Dennoch glauben Teile der Bevölkerung auch ein Vierteljahrhundert nach diesem Urteil noch, dass sie transgeschlechtlichen Menschen ihre Geschlechtszugehörigkeit in Abrede stellen können. Andere finden nichts falsch daran, dass damit transgeschlechtlichen Menschen ihre grundgesetzlich geschützten Menschenrechte in Abrede gestellte werden. Und nicht wenige glauben, dass man zumindest darüber diskutieren können muss. Genau das erleben transgeschlechtliche Menschen tagtäglich und meist bleibt im Alltag gar nicht die Zeit und die Kraft, sich zu wehren.

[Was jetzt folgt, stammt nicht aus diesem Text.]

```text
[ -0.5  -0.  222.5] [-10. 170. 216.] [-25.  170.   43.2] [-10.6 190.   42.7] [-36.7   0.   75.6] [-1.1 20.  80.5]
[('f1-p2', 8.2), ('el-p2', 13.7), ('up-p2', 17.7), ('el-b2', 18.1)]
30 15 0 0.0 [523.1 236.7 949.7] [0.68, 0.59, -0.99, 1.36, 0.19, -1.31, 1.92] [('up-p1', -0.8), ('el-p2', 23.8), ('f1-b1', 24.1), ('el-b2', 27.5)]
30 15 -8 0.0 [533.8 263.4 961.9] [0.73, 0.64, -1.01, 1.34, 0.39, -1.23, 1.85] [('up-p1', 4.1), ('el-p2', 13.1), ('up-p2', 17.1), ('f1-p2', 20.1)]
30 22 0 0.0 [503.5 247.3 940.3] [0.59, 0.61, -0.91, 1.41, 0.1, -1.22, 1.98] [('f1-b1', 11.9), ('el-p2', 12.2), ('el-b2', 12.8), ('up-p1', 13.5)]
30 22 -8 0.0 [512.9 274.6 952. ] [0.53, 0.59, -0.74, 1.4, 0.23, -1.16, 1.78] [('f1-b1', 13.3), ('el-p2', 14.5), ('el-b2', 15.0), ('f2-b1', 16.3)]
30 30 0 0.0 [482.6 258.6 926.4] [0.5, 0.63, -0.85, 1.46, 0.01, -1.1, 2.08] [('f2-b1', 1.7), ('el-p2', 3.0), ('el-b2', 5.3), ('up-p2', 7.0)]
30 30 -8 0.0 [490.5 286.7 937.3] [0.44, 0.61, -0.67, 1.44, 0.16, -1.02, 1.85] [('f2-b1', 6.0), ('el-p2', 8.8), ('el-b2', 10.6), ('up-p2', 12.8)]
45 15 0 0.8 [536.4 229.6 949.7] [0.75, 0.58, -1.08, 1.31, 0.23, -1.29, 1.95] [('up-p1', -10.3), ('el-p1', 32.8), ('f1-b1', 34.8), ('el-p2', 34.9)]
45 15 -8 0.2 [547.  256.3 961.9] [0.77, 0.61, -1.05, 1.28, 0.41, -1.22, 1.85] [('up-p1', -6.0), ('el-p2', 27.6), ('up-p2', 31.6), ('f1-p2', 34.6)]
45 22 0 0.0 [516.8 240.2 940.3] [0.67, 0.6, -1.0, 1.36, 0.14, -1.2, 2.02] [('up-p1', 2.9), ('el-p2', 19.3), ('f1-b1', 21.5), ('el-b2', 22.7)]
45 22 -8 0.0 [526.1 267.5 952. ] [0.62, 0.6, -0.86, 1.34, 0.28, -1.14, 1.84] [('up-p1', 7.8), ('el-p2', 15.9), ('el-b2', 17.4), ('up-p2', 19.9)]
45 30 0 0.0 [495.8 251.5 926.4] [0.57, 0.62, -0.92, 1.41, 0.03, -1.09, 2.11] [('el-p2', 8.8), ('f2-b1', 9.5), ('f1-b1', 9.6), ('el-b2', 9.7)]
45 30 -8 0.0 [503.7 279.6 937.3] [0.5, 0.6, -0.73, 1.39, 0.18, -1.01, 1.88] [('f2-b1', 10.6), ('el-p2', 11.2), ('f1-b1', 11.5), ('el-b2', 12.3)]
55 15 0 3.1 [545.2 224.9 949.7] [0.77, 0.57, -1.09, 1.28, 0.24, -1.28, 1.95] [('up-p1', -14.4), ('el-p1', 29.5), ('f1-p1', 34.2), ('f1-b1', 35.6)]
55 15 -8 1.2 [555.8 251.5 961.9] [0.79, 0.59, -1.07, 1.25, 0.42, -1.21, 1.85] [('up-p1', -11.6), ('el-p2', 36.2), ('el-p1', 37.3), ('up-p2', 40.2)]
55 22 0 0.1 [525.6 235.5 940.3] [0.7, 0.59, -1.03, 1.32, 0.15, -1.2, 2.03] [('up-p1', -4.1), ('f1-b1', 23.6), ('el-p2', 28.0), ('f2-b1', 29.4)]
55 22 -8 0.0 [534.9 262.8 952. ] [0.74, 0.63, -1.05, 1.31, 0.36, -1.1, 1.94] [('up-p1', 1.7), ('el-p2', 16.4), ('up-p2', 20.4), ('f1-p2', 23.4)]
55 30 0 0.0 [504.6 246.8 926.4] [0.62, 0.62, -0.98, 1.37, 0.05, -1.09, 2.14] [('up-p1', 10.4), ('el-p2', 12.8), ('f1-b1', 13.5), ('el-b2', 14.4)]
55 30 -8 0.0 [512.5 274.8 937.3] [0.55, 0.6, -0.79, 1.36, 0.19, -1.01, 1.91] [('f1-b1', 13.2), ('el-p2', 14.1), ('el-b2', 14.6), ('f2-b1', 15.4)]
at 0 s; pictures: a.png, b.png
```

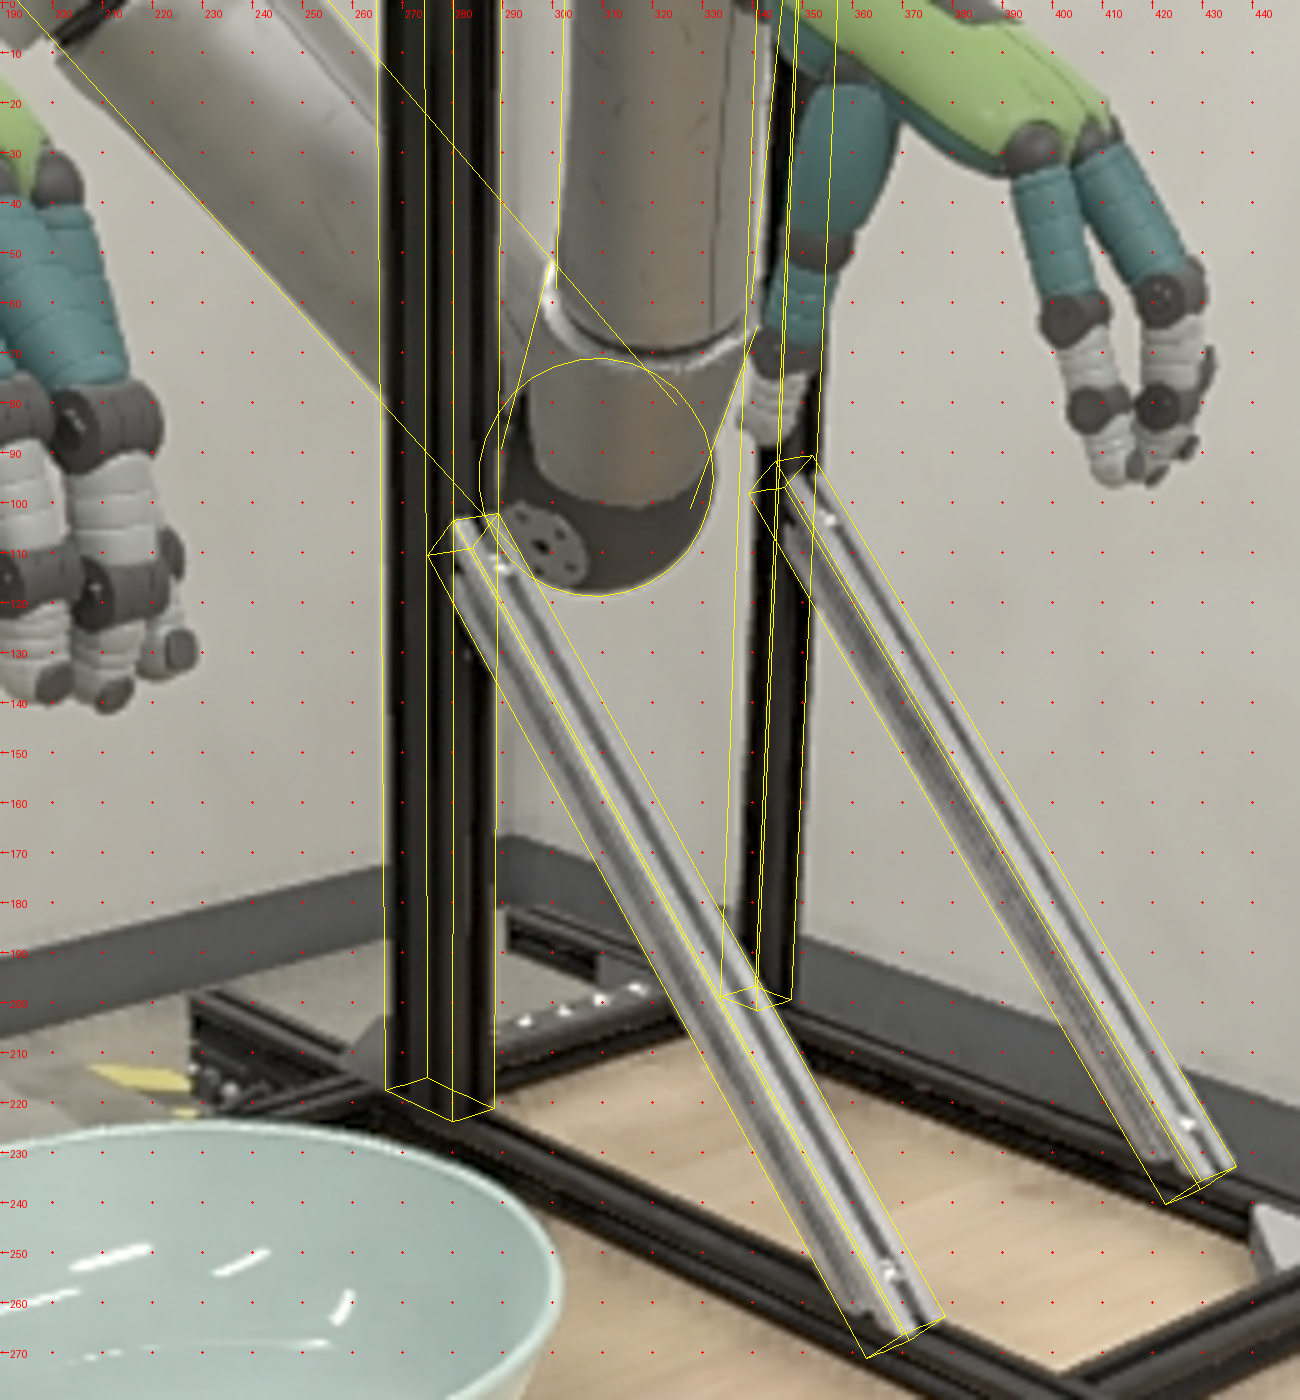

Wenn so etwas so im öffentlichen Raum passiert ist, ist mensch einfach nur froh, dass nichts Schlimmeres passiert ist. Diese unzähligen Mikroaggressionen sind es, die auf Dauer mürbe machen und die wir endlich als das begreifen müssen, was sie sind: verbale psychische Gewalt.

"Um nicht missverstanden zu werden: Es geht nicht darum, Unterschiede zu negieren. Wir sind alle unterschiedlich."

Zudem sind diese Mikroaggressionen auch nichts anderes als cis Sexismus und somit eine weitere Form der gruppenbezogenen Menschenfeindlichkeit, basierend auf einer Ideologie der Ungleichwertigkeit, mit der versucht wird, solches Verhalten zu rechtfertigen.

Um nicht missverstanden zu werden: Es geht nicht darum, Unterschiede zu negieren. Wir sind alle unterschiedlich. Es gibt blonde Frauen und rothaarige Frauen, es gibt Frauen, die das Herz am rechten Fleck haben und es gibt Frauen, die vom Hass zerfressen sind, es gibt schlanke und füllige, junge und alte Frauen, es gibt gebärfähige Frauen und Frauen in der Menopause. Es gibt Frauen mit xx Chromosom, die trotzdem einen männlichen Testosteron-Spiegel haben, und es gibt XXY-Frauen und Frauen mit XY, es gibt Frauen mit Prostata und Frauen mit einem nach innen gerichteten Hoden.

Aber im Alltag sind diese körperlichen Unterschiede meist völlig irrelevant und selbst im medizinischen Kontext, zum Beispiel beim Zahnarzt oder bei einem Virusinfekt, spielen sie oft überhaupt keine Rolle. Doch so verschieden wir sind – wir alle sind frei und gleich an Würde und Rechten geboren.

"Ich werde niemals die Einstellung akzeptieren, dass wir uns einfach mit Transfeindlichkeit abfinden müssen."

Und wie beim Sexismus und bei geschlechtsspezifischer Gewalt ist es auch bei Transfeindlichkeit keine Lösung, zu sagen, dass trans Menschen sich einfach anpassen müssen, damit uns nichts passiert. Auch werde ich niemals die Einstellung akzeptieren, dass wir uns einfach mit Transfeindlichkeit abfinden müssen.

Es ist weder die alleinige Aufgabe von Frauen noch die von trans Personen, sich gegen diese Ungerechtigkeiten und Diskriminierungen zu wehren. Nein, es ist unser aller Aufgabe, die Ideologien der Ungleichwertigkeit zu erkennen, als solche zu benennen und uns gegen jede Form von gruppenbezogener Menschenfeindlichkeit zu wehren.